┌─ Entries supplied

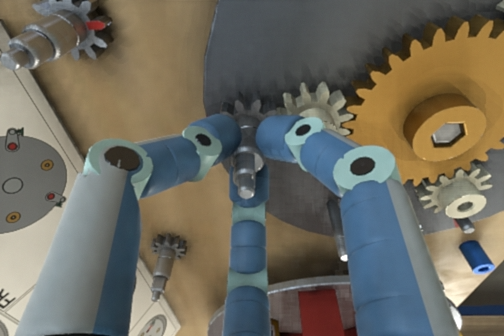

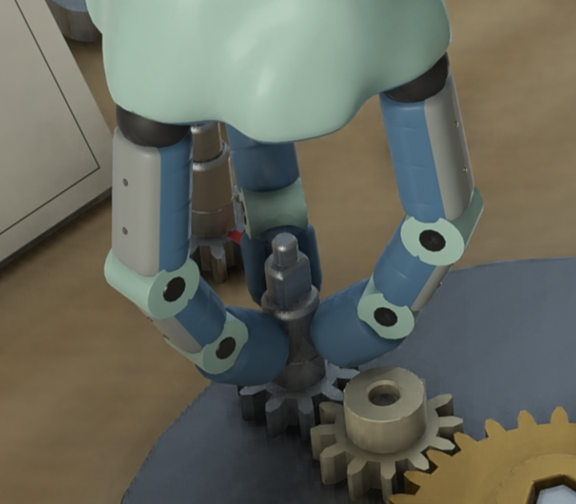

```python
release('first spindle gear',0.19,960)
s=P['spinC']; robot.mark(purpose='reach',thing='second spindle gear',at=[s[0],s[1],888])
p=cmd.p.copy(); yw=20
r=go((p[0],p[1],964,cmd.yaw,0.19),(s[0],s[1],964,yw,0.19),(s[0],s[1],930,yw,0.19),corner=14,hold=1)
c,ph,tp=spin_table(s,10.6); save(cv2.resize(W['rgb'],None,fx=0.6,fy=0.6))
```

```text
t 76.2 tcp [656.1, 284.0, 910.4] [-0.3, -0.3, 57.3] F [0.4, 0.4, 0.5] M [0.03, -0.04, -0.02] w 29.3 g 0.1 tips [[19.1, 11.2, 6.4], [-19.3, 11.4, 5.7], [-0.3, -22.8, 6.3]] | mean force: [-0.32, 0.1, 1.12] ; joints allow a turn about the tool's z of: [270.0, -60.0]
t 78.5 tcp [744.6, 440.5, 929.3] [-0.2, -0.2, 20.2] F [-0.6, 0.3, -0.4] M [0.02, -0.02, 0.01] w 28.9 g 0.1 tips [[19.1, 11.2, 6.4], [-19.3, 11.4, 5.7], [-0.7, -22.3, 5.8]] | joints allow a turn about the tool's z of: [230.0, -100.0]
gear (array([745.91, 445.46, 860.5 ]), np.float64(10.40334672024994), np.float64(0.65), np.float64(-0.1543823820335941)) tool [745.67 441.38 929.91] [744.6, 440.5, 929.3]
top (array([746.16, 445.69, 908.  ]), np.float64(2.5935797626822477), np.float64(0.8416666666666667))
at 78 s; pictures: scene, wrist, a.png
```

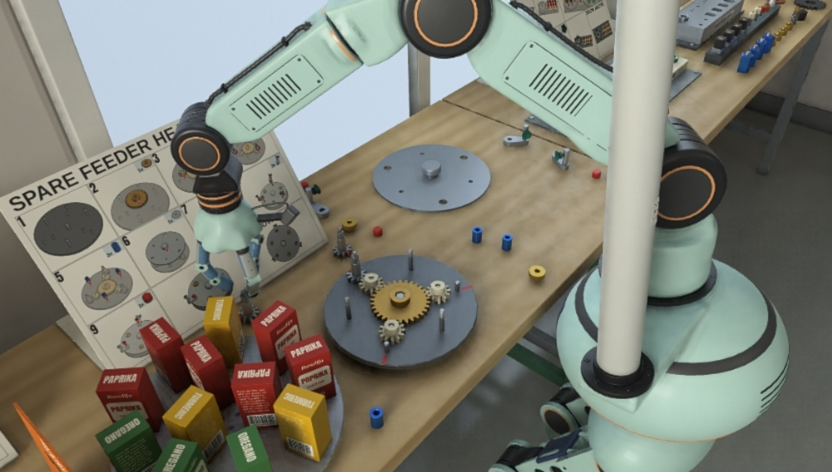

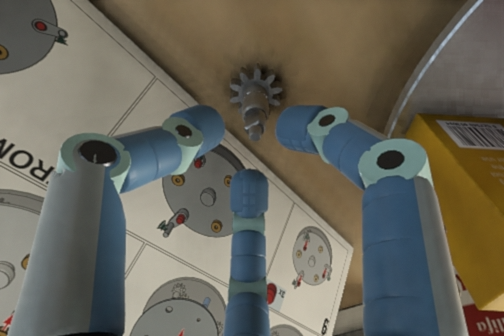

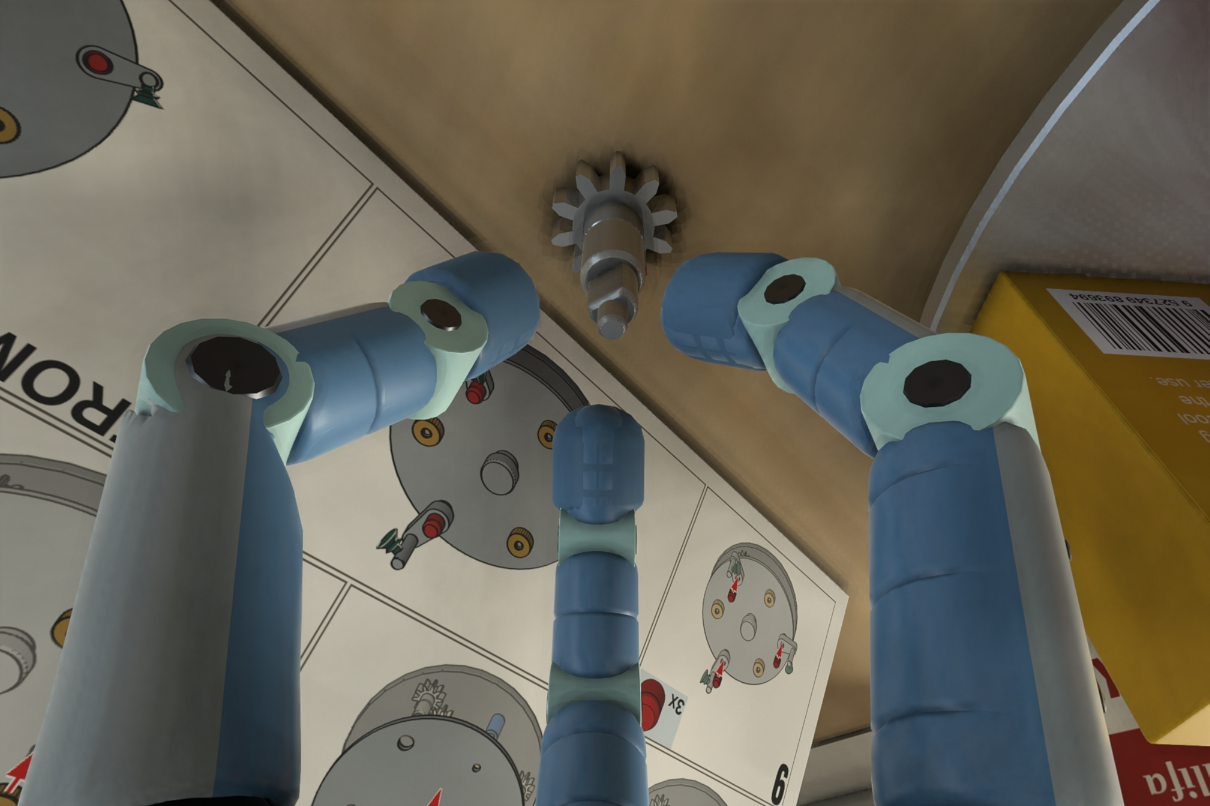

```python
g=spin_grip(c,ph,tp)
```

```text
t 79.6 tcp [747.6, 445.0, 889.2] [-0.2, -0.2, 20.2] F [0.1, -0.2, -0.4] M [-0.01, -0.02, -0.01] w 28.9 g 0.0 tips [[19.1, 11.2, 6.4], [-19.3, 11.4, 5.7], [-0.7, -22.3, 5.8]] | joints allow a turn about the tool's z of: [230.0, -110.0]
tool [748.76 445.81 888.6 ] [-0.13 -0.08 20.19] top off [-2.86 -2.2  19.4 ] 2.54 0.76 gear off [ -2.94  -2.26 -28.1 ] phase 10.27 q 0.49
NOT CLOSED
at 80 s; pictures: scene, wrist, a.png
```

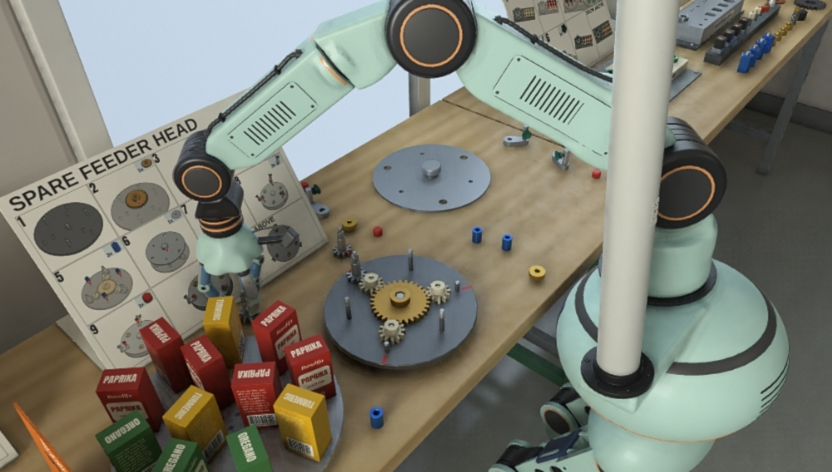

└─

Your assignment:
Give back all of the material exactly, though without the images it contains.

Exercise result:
```python
release('first spindle gear',0.19,960)
s=P['spinC']; robot.mark(purpose='reach',thing='second spindle gear',at=[s[0],s[1],888])
p=cmd.p.copy(); yw=20
r=go((p[0],p[1],964,cmd.yaw,0.19),(s[0],s[1],964,yw,0.19),(s[0],s[1],930,yw,0.19),corner=14,hold=1)
c,ph,tp=spin_table(s,10.6); save(cv2.resize(W['rgb'],None,fx=0.6,fy=0.6))
```

```text
t 76.2 tcp [656.1, 284.0, 910.4] [-0.3, -0.3, 57.3] F [0.4, 0.4, 0.5] M [0.03, -0.04, -0.02] w 29.3 g 0.1 tips [[19.1, 11.2, 6.4], [-19.3, 11.4, 5.7], [-0.3, -22.8, 6.3]] | mean force: [-0.32, 0.1, 1.12] ; joints allow a turn about the tool's z of: [270.0, -60.0]
t 78.5 tcp [744.6, 440.5, 929.3] [-0.2, -0.2, 20.2] F [-0.6, 0.3, -0.4] M [0.02, -0.02, 0.01] w 28.9 g 0.1 tips [[19.1, 11.2, 6.4], [-19.3, 11.4, 5.7], [-0.7, -22.3, 5.8]] | joints allow a turn about the tool's z of: [230.0, -100.0]
gear (array([745.91, 445.46, 860.5 ]), np.float64(10.40334672024994), np.float64(0.65), np.float64(-0.1543823820335941)) tool [745.67 441.38 929.91] [744.6, 440.5, 929.3]
top (array([746.16, 445.69, 908.  ]), np.float64(2.5935797626822477), np.float64(0.8416666666666667))
at 78 s; pictures: scene, wrist, a.png
```




```python
g=spin_grip(c,ph,tp)
```

```text
t 79.6 tcp [747.6, 445.0, 889.2] [-0.2, -0.2, 20.2] F [0.1, -0.2, -0.4] M [-0.01, -0.02, -0.01] w 28.9 g 0.0 tips [[19.1, 11.2, 6.4], [-19.3, 11.4, 5.7], [-0.7, -22.3, 5.8]] | joints allow a turn about the tool's z of: [230.0, -110.0]
tool [748.76 445.81 888.6 ] [-0.13 -0.08 20.19] top off [-2.86 -2.2  19.4 ] 2.54 0.76 gear off [ -2.94  -2.26 -28.1 ] phase 10.27 q 0.49
NOT CLOSED
at 80 s; pictures: scene, wrist, a.png
```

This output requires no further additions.